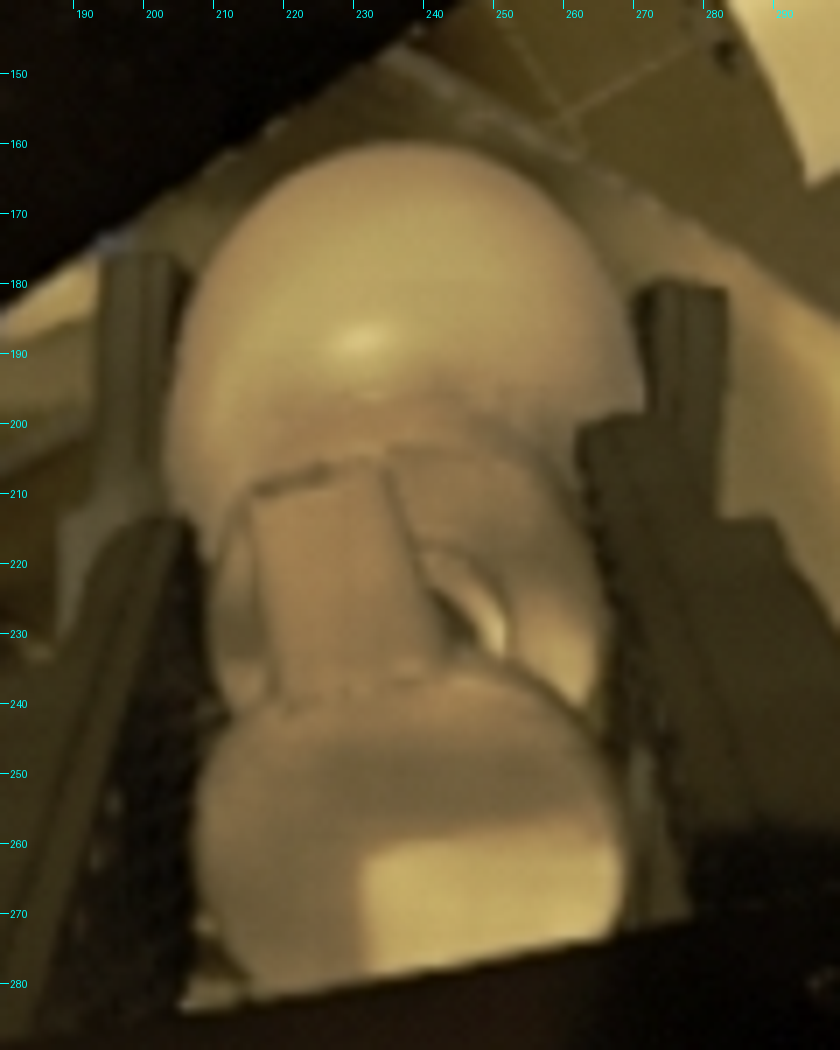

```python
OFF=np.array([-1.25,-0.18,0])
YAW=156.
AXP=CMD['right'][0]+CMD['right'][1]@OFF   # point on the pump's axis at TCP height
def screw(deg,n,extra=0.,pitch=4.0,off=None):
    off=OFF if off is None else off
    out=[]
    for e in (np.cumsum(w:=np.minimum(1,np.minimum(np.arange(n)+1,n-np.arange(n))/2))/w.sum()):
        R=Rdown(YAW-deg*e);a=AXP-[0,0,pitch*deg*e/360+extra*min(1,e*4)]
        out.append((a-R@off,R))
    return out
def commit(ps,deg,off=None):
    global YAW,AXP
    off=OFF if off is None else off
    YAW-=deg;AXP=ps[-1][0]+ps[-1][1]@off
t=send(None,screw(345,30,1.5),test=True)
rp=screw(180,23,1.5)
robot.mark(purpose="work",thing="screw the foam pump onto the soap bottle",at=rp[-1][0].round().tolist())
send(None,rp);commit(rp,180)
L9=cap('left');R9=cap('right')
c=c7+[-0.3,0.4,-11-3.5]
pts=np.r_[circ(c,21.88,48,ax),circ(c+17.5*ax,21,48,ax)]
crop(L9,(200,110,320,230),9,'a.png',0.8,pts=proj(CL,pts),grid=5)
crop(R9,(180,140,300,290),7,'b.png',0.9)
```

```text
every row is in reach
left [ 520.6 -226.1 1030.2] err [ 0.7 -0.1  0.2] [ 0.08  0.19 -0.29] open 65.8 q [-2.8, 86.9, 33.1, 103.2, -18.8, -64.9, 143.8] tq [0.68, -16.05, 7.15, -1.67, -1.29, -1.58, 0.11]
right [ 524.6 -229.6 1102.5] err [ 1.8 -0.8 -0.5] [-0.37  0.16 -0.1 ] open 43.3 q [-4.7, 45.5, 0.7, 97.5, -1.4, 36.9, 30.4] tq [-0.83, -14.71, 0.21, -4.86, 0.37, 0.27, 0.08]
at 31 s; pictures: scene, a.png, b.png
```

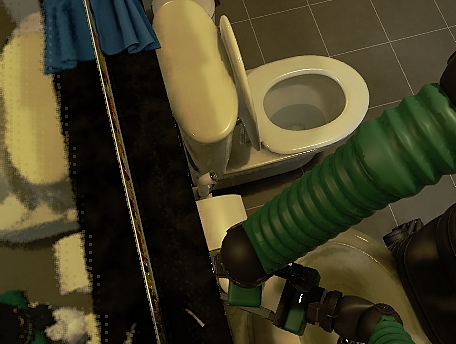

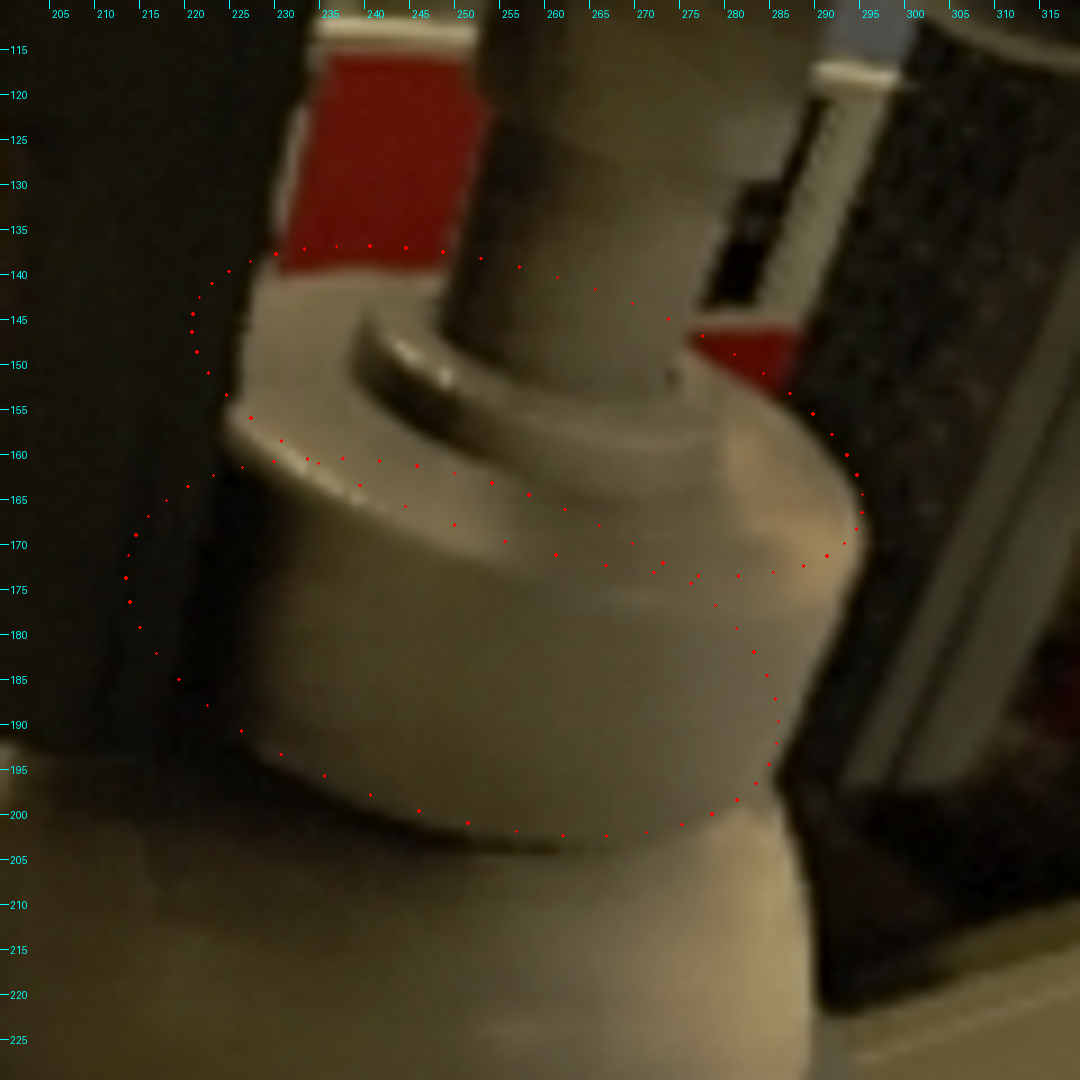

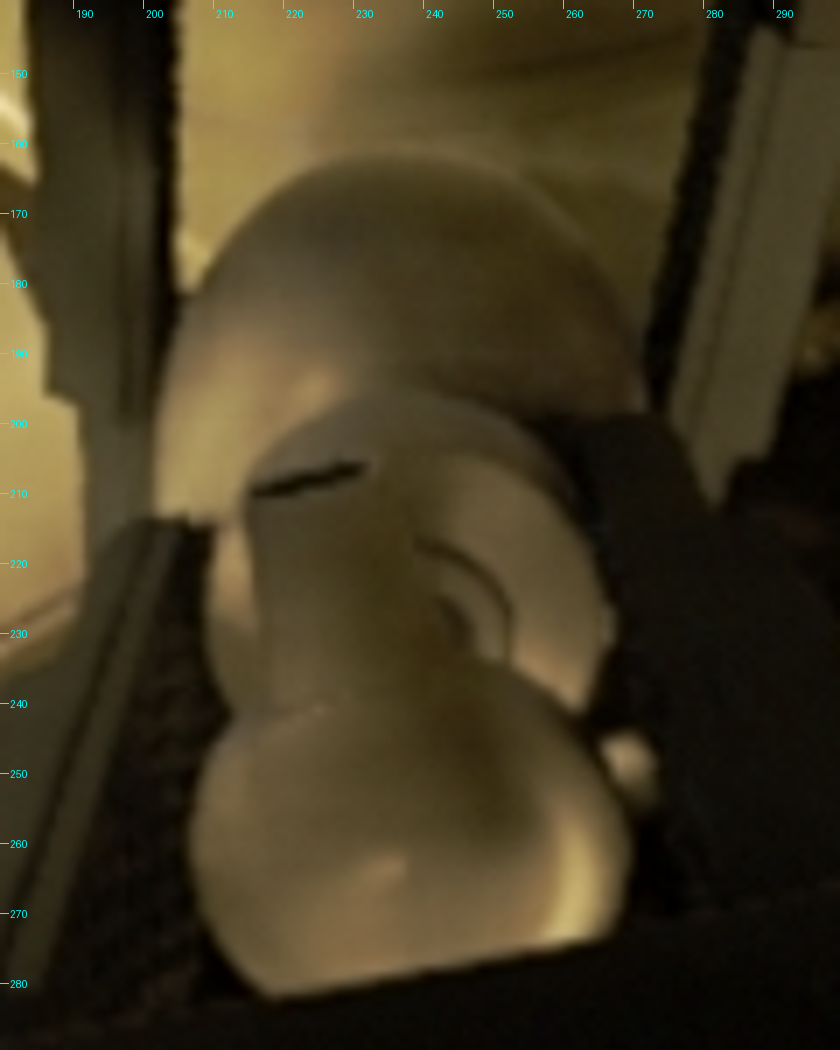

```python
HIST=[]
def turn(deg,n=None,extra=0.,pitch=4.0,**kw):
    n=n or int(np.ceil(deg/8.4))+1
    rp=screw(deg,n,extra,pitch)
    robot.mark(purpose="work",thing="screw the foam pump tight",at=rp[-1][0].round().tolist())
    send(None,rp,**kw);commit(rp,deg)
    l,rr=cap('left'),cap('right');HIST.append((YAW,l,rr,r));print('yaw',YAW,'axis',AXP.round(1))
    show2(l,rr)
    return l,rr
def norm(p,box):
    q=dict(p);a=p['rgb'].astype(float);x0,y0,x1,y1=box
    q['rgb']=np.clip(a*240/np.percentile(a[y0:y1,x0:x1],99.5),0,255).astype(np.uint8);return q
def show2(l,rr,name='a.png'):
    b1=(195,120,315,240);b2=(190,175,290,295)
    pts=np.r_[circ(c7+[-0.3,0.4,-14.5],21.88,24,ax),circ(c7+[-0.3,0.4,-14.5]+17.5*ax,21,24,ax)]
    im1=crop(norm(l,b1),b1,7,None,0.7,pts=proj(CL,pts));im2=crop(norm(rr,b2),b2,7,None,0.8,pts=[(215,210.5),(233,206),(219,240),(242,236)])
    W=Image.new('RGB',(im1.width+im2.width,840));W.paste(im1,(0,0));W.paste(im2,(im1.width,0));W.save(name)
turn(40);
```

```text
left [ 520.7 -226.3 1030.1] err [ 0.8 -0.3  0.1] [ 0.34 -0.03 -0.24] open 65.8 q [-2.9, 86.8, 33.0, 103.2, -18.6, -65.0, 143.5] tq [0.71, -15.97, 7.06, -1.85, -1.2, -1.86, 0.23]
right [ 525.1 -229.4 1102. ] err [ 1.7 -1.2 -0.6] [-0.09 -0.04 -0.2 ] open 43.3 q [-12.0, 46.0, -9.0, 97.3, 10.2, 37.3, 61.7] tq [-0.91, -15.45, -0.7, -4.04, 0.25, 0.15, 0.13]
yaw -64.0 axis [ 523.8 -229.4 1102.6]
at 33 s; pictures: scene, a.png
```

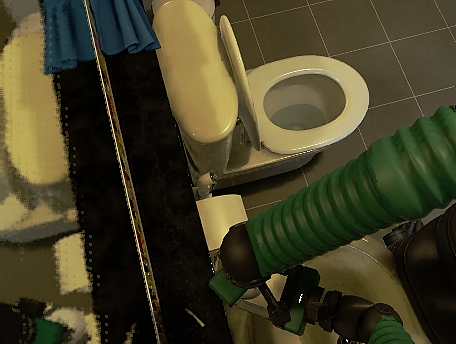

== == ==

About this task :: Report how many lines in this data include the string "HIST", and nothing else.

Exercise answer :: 2